Le informazioni che troviamo nella sezione “le persone hanno chiesto anche” sono davvero attendibili? I siti “Owned and operated” sono davvero i più attendibili, o sono lì solo perché cosa di Google? (risposta: si).
“E’ diventato davvero difficile capire da dove arrivino quelle informazioni“, così Dario Taraborelli di Wikimedia “Da dove arrivano le cose che leggiamo e apprendiamo?“, Wikipedia non è certo un sito “owned and operated”, ma “sta diventando sempre più difficile per i nuovi utenti capire che Wikipedia non è uno snippet di Google, ma una realtà indipendente“.

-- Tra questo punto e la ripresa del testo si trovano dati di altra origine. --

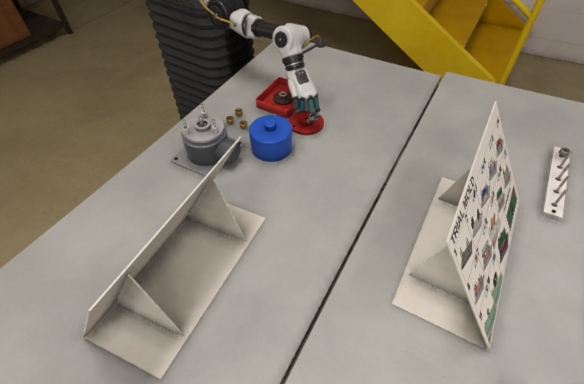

Google propone ad esempio spesso i testi delle canzoni (provate con la vostra canzone preferita…) prima di proporre i link a Genius o AZLyrics, attraverso il suo tool LyricFind.
In un mondo in cui il 91% degli utenti usa Google come motore di ricerca ogni giorno, le aziende dipendono per buona parte per il loro successo ai “buoni uffici” di Google, che come denunciano tanti esperti di settore interpellati da TheMarkUp, sta “divorando” interi settori.
Dal punto di vista del colosso di Mountain View, questo è l’unico vero indice di successo: uno strumento che dia agli utenti tutte le risposte che cercano, senza indagare oltre. E se proprio lo devono fare, che atterrino su un link che benefici di “corsia preferenziale”.
Un panorama molto diverso da quello disegnato dalle parole di Larry Page, che dell’azienda è il fondatore, e datate 2004: “Vogliamo che usciate al più presto da Google, e finiate nel posto giusto nel modo più veloce possibile“.
E oggi, volenti o nolenti, il posto giusto è sempre Google.